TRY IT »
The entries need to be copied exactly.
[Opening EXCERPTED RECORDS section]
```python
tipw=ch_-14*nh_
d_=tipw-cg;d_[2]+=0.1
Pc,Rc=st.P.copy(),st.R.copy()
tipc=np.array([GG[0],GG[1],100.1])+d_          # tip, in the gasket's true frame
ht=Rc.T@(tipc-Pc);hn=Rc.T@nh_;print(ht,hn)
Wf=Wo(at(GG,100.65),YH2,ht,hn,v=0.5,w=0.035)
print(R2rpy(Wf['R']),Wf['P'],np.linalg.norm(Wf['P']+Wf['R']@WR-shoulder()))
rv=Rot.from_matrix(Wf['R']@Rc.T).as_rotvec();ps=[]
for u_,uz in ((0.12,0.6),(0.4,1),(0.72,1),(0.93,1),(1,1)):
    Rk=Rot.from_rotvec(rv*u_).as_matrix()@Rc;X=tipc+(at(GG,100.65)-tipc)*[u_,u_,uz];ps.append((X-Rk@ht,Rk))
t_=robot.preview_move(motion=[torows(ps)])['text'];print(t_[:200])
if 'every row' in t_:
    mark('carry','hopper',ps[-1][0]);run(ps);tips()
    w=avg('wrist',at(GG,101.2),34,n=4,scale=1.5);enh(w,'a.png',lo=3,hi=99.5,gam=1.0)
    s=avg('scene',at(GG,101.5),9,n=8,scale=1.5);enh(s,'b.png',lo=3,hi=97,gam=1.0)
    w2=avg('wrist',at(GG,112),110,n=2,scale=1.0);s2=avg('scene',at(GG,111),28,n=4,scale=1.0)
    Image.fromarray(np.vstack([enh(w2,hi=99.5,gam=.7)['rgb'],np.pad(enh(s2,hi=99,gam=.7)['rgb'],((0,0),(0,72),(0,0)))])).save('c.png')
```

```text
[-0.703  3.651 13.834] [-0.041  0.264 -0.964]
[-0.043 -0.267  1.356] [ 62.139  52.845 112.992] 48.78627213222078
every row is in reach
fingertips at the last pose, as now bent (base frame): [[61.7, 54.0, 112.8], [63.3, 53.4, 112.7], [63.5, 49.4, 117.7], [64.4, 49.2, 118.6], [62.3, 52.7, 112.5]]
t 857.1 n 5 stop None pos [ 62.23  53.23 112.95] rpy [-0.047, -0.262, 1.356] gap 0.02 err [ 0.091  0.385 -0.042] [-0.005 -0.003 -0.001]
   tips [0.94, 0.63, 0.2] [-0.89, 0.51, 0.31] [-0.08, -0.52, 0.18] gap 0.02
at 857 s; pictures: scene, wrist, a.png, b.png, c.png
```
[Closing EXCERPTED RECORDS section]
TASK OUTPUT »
```python
tipw=ch_-14*nh_
d_=tipw-cg;d_[2]+=0.1
Pc,Rc=st.P.copy(),st.R.copy()
tipc=np.array([GG[0],GG[1],100.1])+d_          # tip, in the gasket's true frame
ht=Rc.T@(tipc-Pc);hn=Rc.T@nh_;print(ht,hn)
Wf=Wo(at(GG,100.65),YH2,ht,hn,v=0.5,w=0.035)
print(R2rpy(Wf['R']),Wf['P'],np.linalg.norm(Wf['P']+Wf['R']@WR-shoulder()))
rv=Rot.from_matrix(Wf['R']@Rc.T).as_rotvec();ps=[]
for u_,uz in ((0.12,0.6),(0.4,1),(0.72,1),(0.93,1),(1,1)):
    Rk=Rot.from_rotvec(rv*u_).as_matrix()@Rc;X=tipc+(at(GG,100.65)-tipc)*[u_,u_,uz];ps.append((X-Rk@ht,Rk))
t_=robot.preview_move(motion=[torows(ps)])['text'];print(t_[:200])
if 'every row' in t_:
    mark('carry','hopper',ps[-1][0]);run(ps);tips()
    w=avg('wrist',at(GG,101.2),34,n=4,scale=1.5);enh(w,'a.png',lo=3,hi=99.5,gam=1.0)
    s=avg('scene',at(GG,101.5),9,n=8,scale=1.5);enh(s,'b.png',lo=3,hi=97,gam=1.0)
    w2=avg('wrist',at(GG,112),110,n=2,scale=1.0);s2=avg('scene',at(GG,111),28,n=4,scale=1.0)
    Image.fromarray(np.vstack([enh(w2,hi=99.5,gam=.7)['rgb'],np.pad(enh(s2,hi=99,gam=.7)['rgb'],((0,0),(0,72),(0,0)))])).save('c.png')
```

```text
[-0.703  3.651 13.834] [-0.041  0.264 -0.964]
[-0.043 -0.267  1.356] [ 62.139  52.845 112.992] 48.78627213222078
every row is in reach
fingertips at the last pose, as now bent (base frame): [[61.7, 54.0, 112.8], [63.3, 53.4, 112.7], [63.5, 49.4, 117.7], [64.4, 49.2, 118.6], [62.3, 52.7, 112.5]]
t 857.1 n 5 stop None pos [ 62.23  53.23 112.95] rpy [-0.047, -0.262, 1.356] gap 0.02 err [ 0.091  0.385 -0.042] [-0.005 -0.003 -0.001]
   tips [0.94, 0.63, 0.2] [-0.89, 0.51, 0.31] [-0.08, -0.52, 0.18] gap 0.02
at 857 s; pictures: scene, wrist, a.png, b.png, c.png
```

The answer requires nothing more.